Isadora est un grand grand roman sur la douleur, avec de l’humour noir et énormément de poésie. Écrit dans une langue superbe, excessivement sophistiquée. Un plaisir intense qui dure 550 pages. Amelia Gray se révèle vraiment comme une très grande écrivaine.
Vous aimez particulièrement la danse (ni moderne, ni classique) ? Isadora Duncan est un personnage qui vous fascine ? Les biographies sont un genre littéraire qui vous passionne ? Oui ? Non ? En fait, peu importe. Cet Isadora, qui nous est présenté comme un roman biographique n’est guère une biographie et bien plus un roman. Un roman qui s’apprécie indépendamment du fait que son personnage central est l’une des plus grandes et inventives danseuses de tous les temps. Isadora s’apprécie au-delà de son thème. Isadora est tout simplement un grand, grand roman. Si vous aimez la littérature, alors Isadora est pour vous. Impossible de ne pas se laisser emporter, baigner, déborder par la force de l’écriture d’Amelia Gray.
Le roman commence en avril 1913. Isadora Duncan est déjà une danseuse reconnue et admirée. Ella deux enfants : Deirdre, qu’elle a eu avec un décorateur de théâtre Gordon « Ted » Craig, et Patrick, qu’elle a eu avec Paris Singer, un des héritiers de l’inventeur de la machine à coudre, Isaac Singer. Le 19 avril, Deirdre et Patrick, ainsi que leur gouvernante, meurent dans un accident de voiture aussi dramatique que stupide. La vie d’Isadora Duncan est, on s’en doute, totalement bouleversée. La douleur est immense. Comment vivre avec ? Comment danser avec cette douleur ? Est-ce encore possible ? La douleur d’une mère, mais celle d’un père – Paris Singer, en l’occurrence, est très présent dans le livre, au moins au début. Et comment les autres – en particulier Elisabeth, sa sœur, aussi très présente – subissent, supportent, acceptent cette douleur. C’est tout cela raconte Amelia Gray dans Isadora. Isadora est donc un livre sur la douleur et sur la capacité à y faire face. La douleur immense de la mère – et ses délires mystico-poétiques – et sa volonté de continuer à vivre dans cette douleur. La douleur, plus froide et maitrisée, d’un des pères. La douleur empreinte de jalousie de la sœur.
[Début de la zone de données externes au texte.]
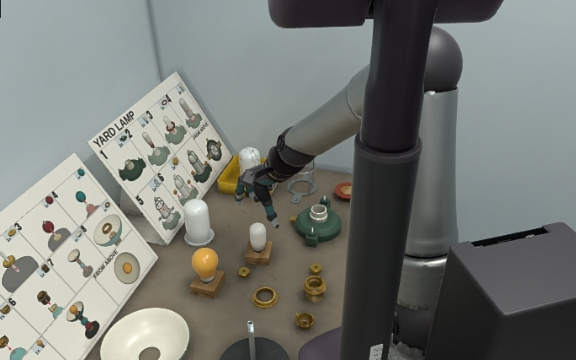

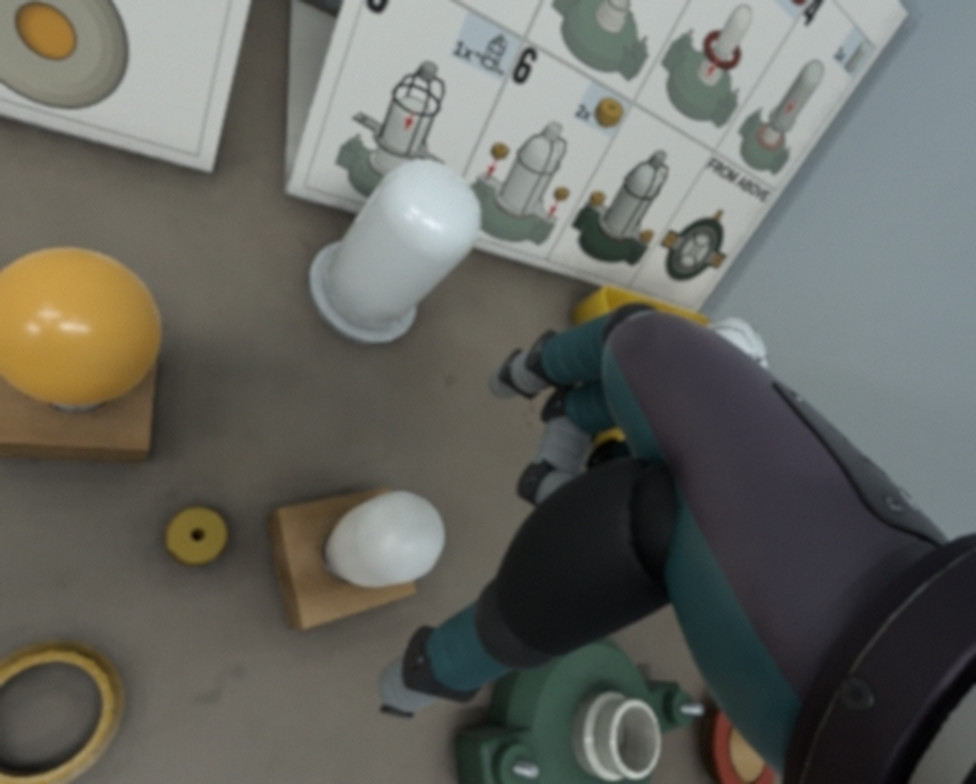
De manière tout à fait intéressante, le roman s’étale sur une période (relativement) brève de la vie d’Isadora Duncan. Mais le temps ne compte pas vraiment ici. Rien n’étant daté, on perd rapidement la notion d’une quelconque chronologie. On a très rapidement l’impression d’être en dehors du monde également, même si tout ce qui se passe a bel et bien lieu dans des espaces physiques. Mais Isadora Duncan n’est jamais vraiment dans le monde physique où se trouvent les autres. Même la danse est une expérience physique ; et même si Isadora Duncan a eu des relations physiques avec un certain nombre d’hommes (et, peut-être même une femme, Eleonora Duse, à ce que semble suggérer Amelia Gray), elle est souvent entre le rêve et la réalité. C’est ce qui la distingue de la plupart des autres personnages qui sont beaucoup plus ancrés dans le réel.
Isadora est fascinant, curieusement addictif, aussi en grande partie à cause du talent littéraire d’Amelia Gray. Ce qui avait fait la force de son précédent roman, THREATS (Menaces, déjà publié aux éditions de l’Ogre en 2019) est encore plus flagrant ici. Isadora est un roman dans lequel on recule au fur et à mesure qu’on avance, tant on prend du temps à lire et relire ces phrases… Lire Isadora est tout simplement un moment de jouissance intense. Un plaisir incroyable. Un plaisir qui dure et qu’on n’a pas envie de voir s’arrêter. Isadora est le genre de roman qu’on peut poser sur sa table de nuit, garder des années là, en lire quelques pages régulièrement pour sa rappeler ce qu’est la belle langue.